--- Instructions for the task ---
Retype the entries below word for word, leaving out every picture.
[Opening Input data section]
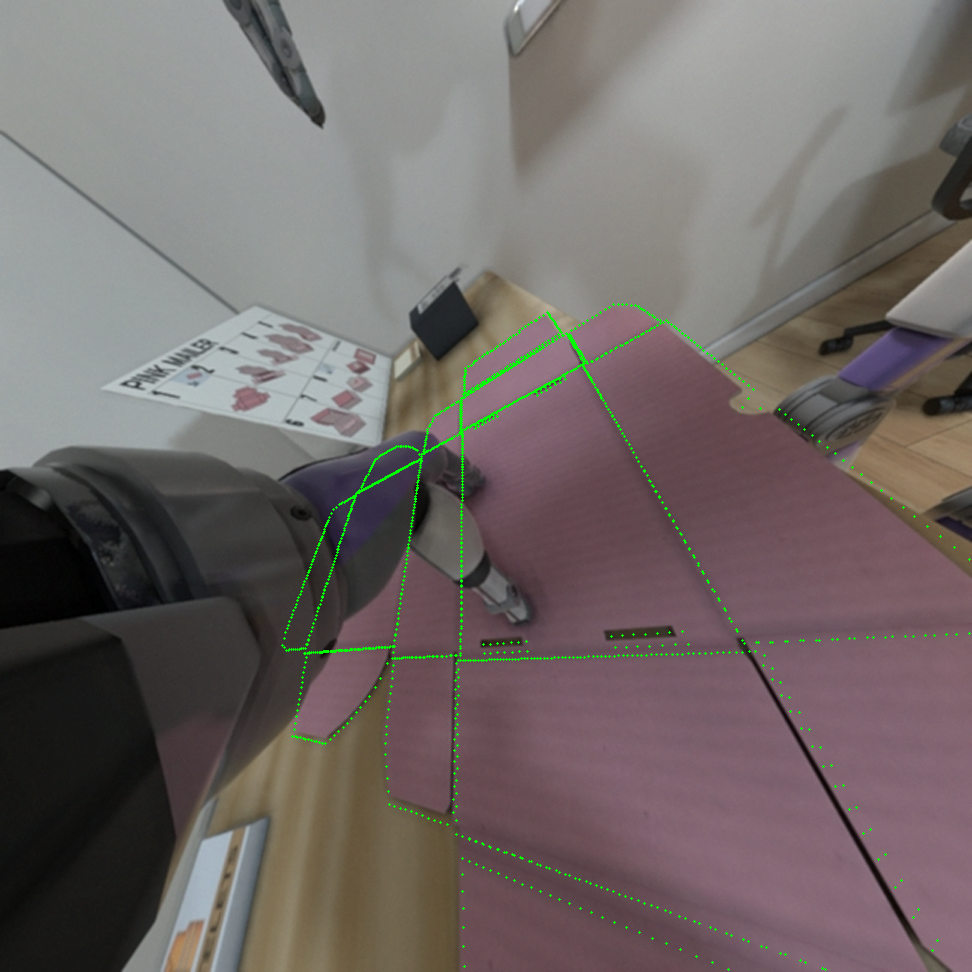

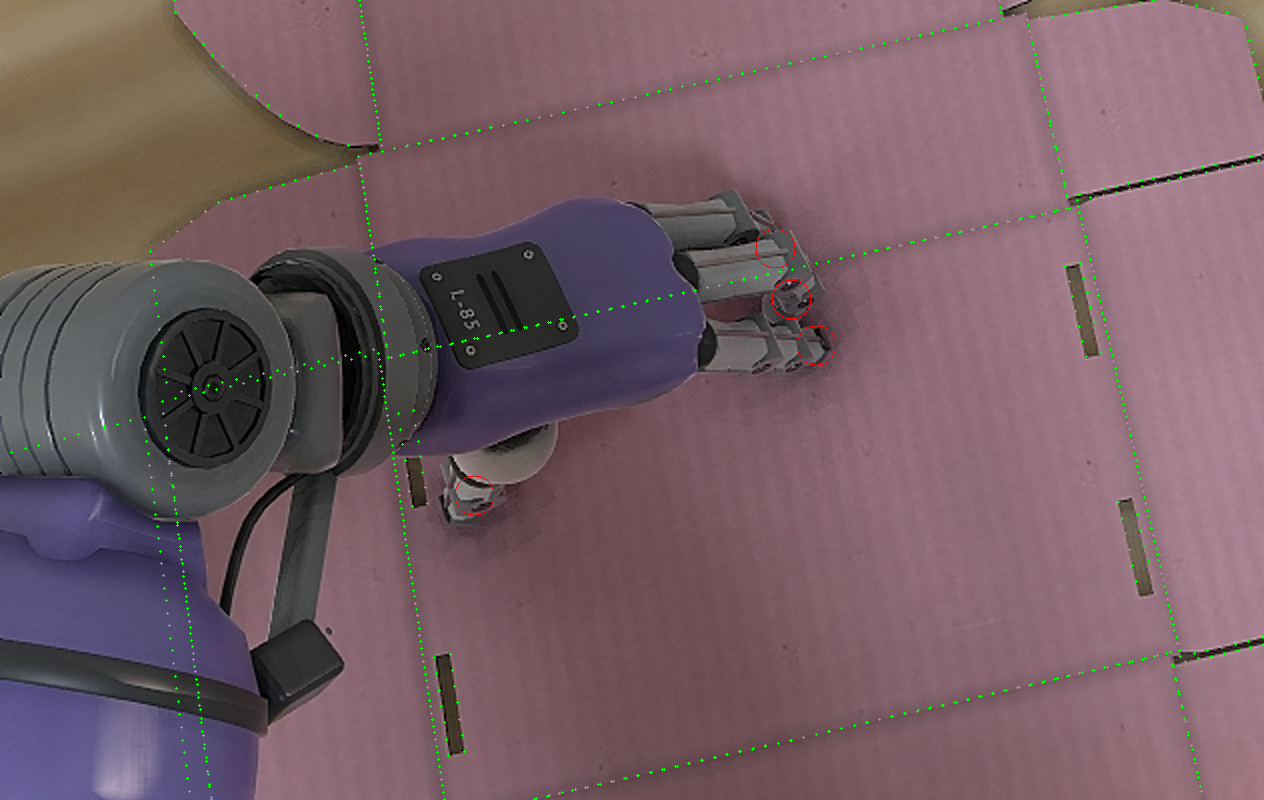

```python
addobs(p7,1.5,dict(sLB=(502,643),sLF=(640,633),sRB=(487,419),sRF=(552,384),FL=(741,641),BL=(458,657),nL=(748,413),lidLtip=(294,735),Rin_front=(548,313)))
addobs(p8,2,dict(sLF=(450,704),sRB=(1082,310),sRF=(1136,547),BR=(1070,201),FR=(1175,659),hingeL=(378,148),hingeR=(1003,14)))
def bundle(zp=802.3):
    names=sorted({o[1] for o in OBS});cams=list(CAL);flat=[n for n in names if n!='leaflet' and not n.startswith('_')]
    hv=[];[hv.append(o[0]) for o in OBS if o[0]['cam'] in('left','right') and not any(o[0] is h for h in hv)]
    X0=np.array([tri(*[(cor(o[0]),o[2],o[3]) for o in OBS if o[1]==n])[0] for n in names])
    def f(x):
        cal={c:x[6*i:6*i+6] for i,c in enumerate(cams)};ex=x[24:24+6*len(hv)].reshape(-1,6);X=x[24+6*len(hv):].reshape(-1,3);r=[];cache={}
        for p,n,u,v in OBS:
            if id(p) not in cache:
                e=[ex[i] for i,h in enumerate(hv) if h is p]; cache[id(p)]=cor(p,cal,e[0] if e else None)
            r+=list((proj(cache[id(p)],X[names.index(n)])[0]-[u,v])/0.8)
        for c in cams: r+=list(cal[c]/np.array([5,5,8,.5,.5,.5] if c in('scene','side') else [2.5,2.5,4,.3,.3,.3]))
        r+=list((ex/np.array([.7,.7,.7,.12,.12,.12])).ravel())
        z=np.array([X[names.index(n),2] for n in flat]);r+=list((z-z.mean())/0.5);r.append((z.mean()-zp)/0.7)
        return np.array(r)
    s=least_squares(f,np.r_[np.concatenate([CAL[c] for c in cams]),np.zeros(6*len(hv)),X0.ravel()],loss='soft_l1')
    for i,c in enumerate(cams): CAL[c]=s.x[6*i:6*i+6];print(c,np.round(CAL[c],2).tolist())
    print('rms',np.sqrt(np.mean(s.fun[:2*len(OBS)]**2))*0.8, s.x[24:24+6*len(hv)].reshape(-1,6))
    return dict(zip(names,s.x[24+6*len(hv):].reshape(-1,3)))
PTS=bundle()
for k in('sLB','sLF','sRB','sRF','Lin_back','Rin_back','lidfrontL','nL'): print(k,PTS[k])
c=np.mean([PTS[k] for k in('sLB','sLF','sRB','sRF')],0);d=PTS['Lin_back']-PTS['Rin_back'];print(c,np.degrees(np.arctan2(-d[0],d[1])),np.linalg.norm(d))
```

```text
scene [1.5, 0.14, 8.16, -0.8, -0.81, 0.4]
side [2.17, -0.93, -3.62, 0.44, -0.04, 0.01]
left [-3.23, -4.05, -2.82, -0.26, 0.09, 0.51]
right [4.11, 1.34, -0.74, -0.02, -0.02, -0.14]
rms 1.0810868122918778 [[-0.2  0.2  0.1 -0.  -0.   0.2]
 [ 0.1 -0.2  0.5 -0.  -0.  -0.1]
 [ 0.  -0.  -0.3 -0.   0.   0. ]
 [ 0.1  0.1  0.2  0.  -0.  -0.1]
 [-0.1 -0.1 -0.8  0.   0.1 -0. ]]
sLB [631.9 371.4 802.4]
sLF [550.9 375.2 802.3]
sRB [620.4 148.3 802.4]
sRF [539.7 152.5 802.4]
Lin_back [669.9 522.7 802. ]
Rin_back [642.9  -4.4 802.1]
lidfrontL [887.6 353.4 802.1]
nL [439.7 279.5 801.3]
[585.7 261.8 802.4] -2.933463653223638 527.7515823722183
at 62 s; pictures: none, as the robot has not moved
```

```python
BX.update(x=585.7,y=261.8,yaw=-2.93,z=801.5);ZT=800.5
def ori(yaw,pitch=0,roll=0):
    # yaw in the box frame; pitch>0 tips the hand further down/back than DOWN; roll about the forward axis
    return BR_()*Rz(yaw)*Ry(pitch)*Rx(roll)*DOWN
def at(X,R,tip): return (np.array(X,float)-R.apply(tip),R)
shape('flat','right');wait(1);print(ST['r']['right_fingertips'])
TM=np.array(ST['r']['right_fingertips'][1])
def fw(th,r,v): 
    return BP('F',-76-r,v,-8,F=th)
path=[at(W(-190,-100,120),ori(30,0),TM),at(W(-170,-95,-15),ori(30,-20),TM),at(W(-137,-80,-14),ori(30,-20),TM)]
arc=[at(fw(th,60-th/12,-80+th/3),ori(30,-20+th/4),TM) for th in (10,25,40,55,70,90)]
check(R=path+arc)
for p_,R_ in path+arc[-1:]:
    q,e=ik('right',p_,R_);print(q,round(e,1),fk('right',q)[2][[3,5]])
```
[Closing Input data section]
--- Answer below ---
```python
addobs(p7,1.5,dict(sLB=(502,643),sLF=(640,633),sRB=(487,419),sRF=(552,384),FL=(741,641),BL=(458,657),nL=(748,413),lidLtip=(294,735),Rin_front=(548,313)))
addobs(p8,2,dict(sLF=(450,704),sRB=(1082,310),sRF=(1136,547),BR=(1070,201),FR=(1175,659),hingeL=(378,148),hingeR=(1003,14)))
def bundle(zp=802.3):
    names=sorted({o[1] for o in OBS});cams=list(CAL);flat=[n for n in names if n!='leaflet' and not n.startswith('_')]
    hv=[];[hv.append(o[0]) for o in OBS if o[0]['cam'] in('left','right') and not any(o[0] is h for h in hv)]
    X0=np.array([tri(*[(cor(o[0]),o[2],o[3]) for o in OBS if o[1]==n])[0] for n in names])
    def f(x):
        cal={c:x[6*i:6*i+6] for i,c in enumerate(cams)};ex=x[24:24+6*len(hv)].reshape(-1,6);X=x[24+6*len(hv):].reshape(-1,3);r=[];cache={}
        for p,n,u,v in OBS:
            if id(p) not in cache:
                e=[ex[i] for i,h in enumerate(hv) if h is p]; cache[id(p)]=cor(p,cal,e[0] if e else None)
            r+=list((proj(cache[id(p)],X[names.index(n)])[0]-[u,v])/0.8)
        for c in cams: r+=list(cal[c]/np.array([5,5,8,.5,.5,.5] if c in('scene','side') else [2.5,2.5,4,.3,.3,.3]))
        r+=list((ex/np.array([.7,.7,.7,.12,.12,.12])).ravel())
        z=np.array([X[names.index(n),2] for n in flat]);r+=list((z-z.mean())/0.5);r.append((z.mean()-zp)/0.7)
        return np.array(r)
    s=least_squares(f,np.r_[np.concatenate([CAL[c] for c in cams]),np.zeros(6*len(hv)),X0.ravel()],loss='soft_l1')
    for i,c in enumerate(cams): CAL[c]=s.x[6*i:6*i+6];print(c,np.round(CAL[c],2).tolist())
    print('rms',np.sqrt(np.mean(s.fun[:2*len(OBS)]**2))*0.8, s.x[24:24+6*len(hv)].reshape(-1,6))
    return dict(zip(names,s.x[24+6*len(hv):].reshape(-1,3)))
PTS=bundle()
for k in('sLB','sLF','sRB','sRF','Lin_back','Rin_back','lidfrontL','nL'): print(k,PTS[k])
c=np.mean([PTS[k] for k in('sLB','sLF','sRB','sRF')],0);d=PTS['Lin_back']-PTS['Rin_back'];print(c,np.degrees(np.arctan2(-d[0],d[1])),np.linalg.norm(d))
```

```text
scene [1.5, 0.14, 8.16, -0.8, -0.81, 0.4]
side [2.17, -0.93, -3.62, 0.44, -0.04, 0.01]
left [-3.23, -4.05, -2.82, -0.26, 0.09, 0.51]
right [4.11, 1.34, -0.74, -0.02, -0.02, -0.14]
rms 1.0810868122918778 [[-0.2  0.2  0.1 -0.  -0.   0.2]
 [ 0.1 -0.2  0.5 -0.  -0.  -0.1]
 [ 0.  -0.  -0.3 -0.   0.   0. ]
 [ 0.1  0.1  0.2  0.  -0.  -0.1]
 [-0.1 -0.1 -0.8  0.   0.1 -0. ]]
sLB [631.9 371.4 802.4]
sLF [550.9 375.2 802.3]
sRB [620.4 148.3 802.4]
sRF [539.7 152.5 802.4]
Lin_back [669.9 522.7 802. ]
Rin_back [642.9  -4.4 802.1]
lidfrontL [887.6 353.4 802.1]
nL [439.7 279.5 801.3]
[585.7 261.8 802.4] -2.933463653223638 527.7515823722183
at 62 s; pictures: none, as the robot has not moved
```

```python
BX.update(x=585.7,y=261.8,yaw=-2.93,z=801.5);ZT=800.5
def ori(yaw,pitch=0,roll=0):
    # yaw in the box frame; pitch>0 tips the hand further down/back than DOWN; roll about the forward axis
    return BR_()*Rz(yaw)*Ry(pitch)*Rx(roll)*DOWN
def at(X,R,tip): return (np.array(X,float)-R.apply(tip),R)
shape('flat','right');wait(1);print(ST['r']['right_fingertips'])
TM=np.array(ST['r']['right_fingertips'][1])
def fw(th,r,v): 
    return BP('F',-76-r,v,-8,F=th)
path=[at(W(-190,-100,120),ori(30,0),TM),at(W(-170,-95,-15),ori(30,-20),TM),at(W(-137,-80,-14),ori(30,-20),TM)]
arc=[at(fw(th,60-th/12,-80+th/3),ori(30,-20+th/4),TM) for th in (10,25,40,55,70,90)]
check(R=path+arc)
for p_,R_ in path+arc[-1:]:
    q,e=ik('right',p_,R_);print(q,round(e,1),fk('right',q)[2][[3,5]])
```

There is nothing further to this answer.